Dumped it......nephew came over. He almost puked from the smell..... top was covered in mold when we opened it. I did everything right as far as I know.
 
I did everything right as far as I know.
Using hot water was the root of the problem.

The heat encouraged microbe growth and quickly drove away the sulfite, combined with the lack of yeast it's a paradise for Clostridium and the other wild microbes.
 
i'm a huge fan of pawpaws and have been socking as much as i can away in the freezer as i collect them. the flavor and perfumy-ness are pretty strong and rich - i've had good results with mead with just 2 or 3 lbs per gallon in secondary.
 
Using hot water was the root of the problem.

The heat encouraged microbe growth and quickly drove away the sulfite, combined with the lack of yeast it's a paradise for Clostridium and the other wild microbes.
Apparently......I NEVER leave my wines set overnight with no yeast, but followed kellers recipe and left it set. .. won'tdo that again... the issue with pawpaws is that they are get ripe then rotten in about a day I think. You pretty much have to be standing there waiting.
 
... the issue with pawpaws is that they are get ripe then rotten in about a day I think. You pretty much have to be standing there waiting.

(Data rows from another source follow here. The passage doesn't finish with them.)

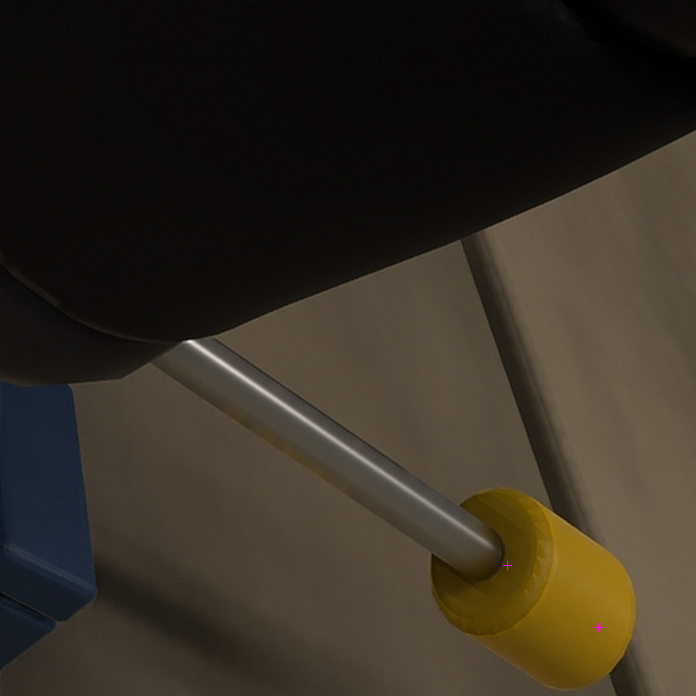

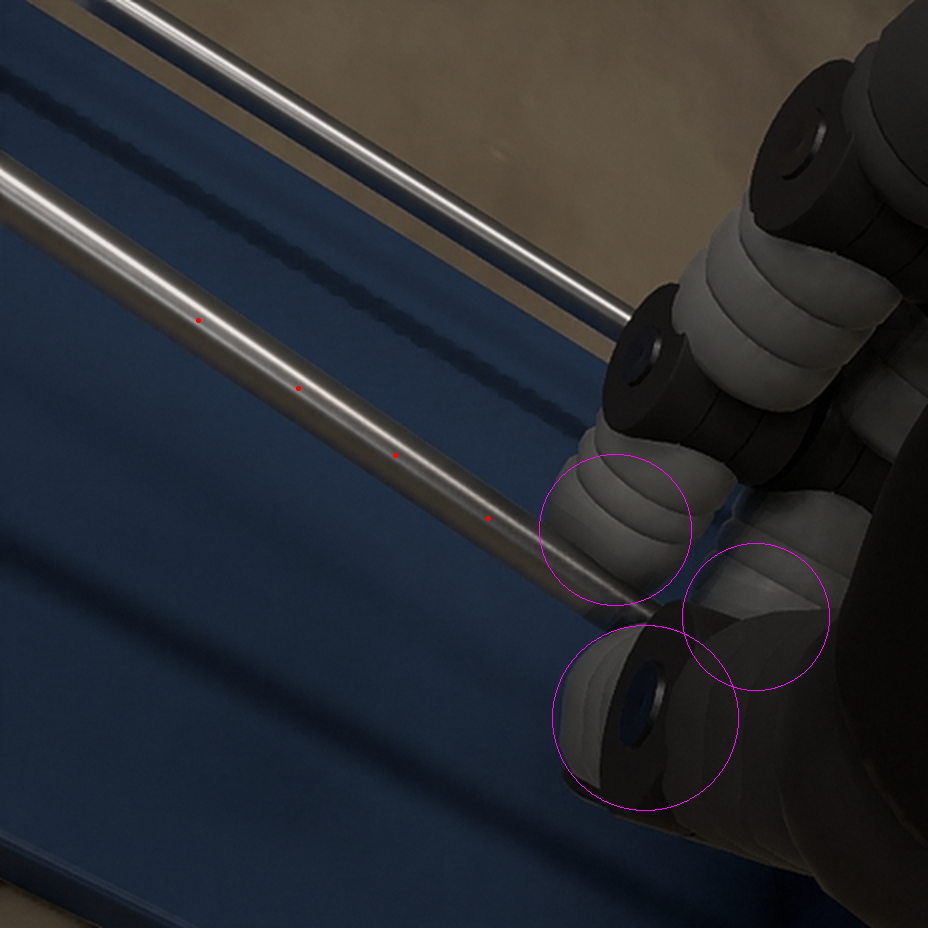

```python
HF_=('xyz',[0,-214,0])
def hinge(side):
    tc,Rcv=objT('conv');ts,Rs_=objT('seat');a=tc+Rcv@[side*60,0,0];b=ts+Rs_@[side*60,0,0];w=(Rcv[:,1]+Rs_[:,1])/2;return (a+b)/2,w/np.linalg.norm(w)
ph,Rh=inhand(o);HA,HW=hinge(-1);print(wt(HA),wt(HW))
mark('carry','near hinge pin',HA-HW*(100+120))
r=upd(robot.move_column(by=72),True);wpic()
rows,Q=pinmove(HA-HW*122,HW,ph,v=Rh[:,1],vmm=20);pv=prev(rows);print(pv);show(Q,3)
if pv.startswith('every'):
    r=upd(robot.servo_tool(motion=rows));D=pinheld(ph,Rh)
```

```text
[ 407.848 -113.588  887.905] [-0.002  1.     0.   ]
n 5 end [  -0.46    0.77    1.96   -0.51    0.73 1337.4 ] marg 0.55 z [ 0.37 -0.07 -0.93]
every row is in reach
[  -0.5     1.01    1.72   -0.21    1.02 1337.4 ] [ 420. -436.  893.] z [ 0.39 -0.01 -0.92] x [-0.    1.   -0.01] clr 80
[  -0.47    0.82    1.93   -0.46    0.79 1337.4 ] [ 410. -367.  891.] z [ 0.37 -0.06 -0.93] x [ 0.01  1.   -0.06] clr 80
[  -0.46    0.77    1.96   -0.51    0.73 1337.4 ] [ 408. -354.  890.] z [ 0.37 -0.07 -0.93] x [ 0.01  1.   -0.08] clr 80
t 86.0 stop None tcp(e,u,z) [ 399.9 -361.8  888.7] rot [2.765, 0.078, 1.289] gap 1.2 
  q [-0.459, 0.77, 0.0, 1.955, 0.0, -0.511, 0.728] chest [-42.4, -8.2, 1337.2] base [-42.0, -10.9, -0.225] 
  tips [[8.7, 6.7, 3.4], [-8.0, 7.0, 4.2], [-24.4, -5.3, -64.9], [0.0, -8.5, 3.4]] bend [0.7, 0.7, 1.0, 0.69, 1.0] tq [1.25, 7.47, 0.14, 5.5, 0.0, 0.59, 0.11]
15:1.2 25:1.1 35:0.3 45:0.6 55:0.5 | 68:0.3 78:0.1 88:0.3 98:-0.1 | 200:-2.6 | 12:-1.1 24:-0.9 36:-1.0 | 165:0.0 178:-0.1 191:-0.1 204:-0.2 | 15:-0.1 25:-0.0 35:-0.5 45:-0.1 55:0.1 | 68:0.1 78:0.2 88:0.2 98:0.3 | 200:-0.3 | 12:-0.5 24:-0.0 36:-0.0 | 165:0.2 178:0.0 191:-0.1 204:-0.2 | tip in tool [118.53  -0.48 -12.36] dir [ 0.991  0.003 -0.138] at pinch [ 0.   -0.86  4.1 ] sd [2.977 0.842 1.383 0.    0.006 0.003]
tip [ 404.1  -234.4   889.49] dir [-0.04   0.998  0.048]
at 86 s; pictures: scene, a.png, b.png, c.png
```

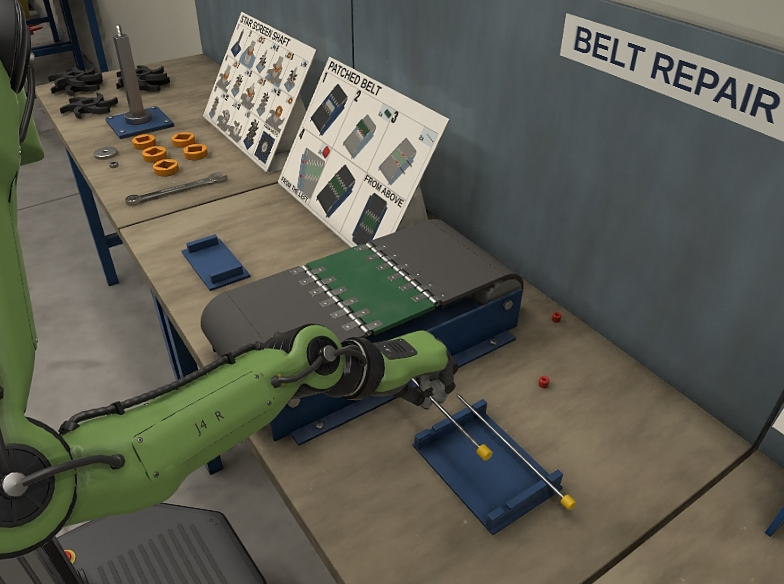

Could you elaborate? Are you having issues picking enough in one day that you have enough to make wine with before they go bad?
 
Could you elaborate? Are you having issues picking enough in one day that you have enough to make wine with before they go bad?

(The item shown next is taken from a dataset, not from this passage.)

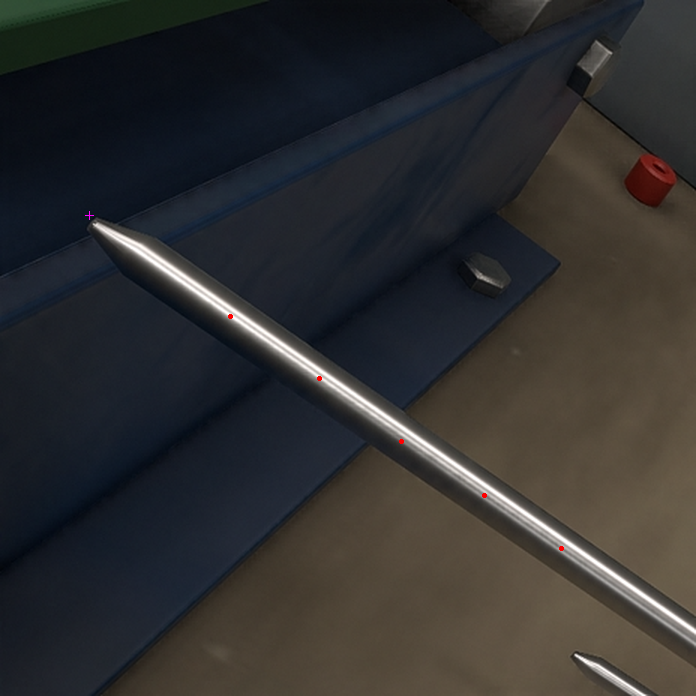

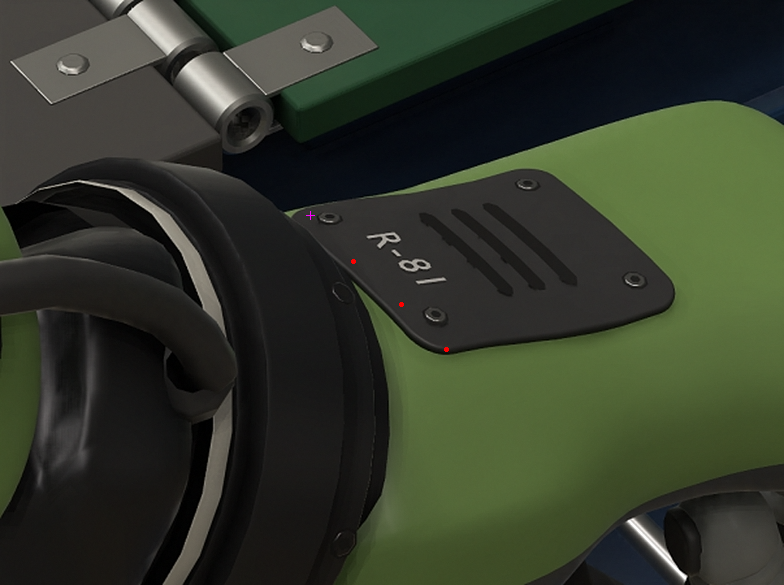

These were the first ones I have ever seen.... my nephew brought a 5 gallon bucket full. I read up on them and they ripen and fall FAST and rot quickly......and apparently wildlife love them.
 
a five-gallon bucket is a lot to deal with at once. the last few weeks i've been getting ~20lbs at a time and processing them directly into the freezer. trying to reach critical mass before starting brewing with them. that's those that i can keep from the wife - though i'm not complaining. this household is firmly in pawpaw pie season.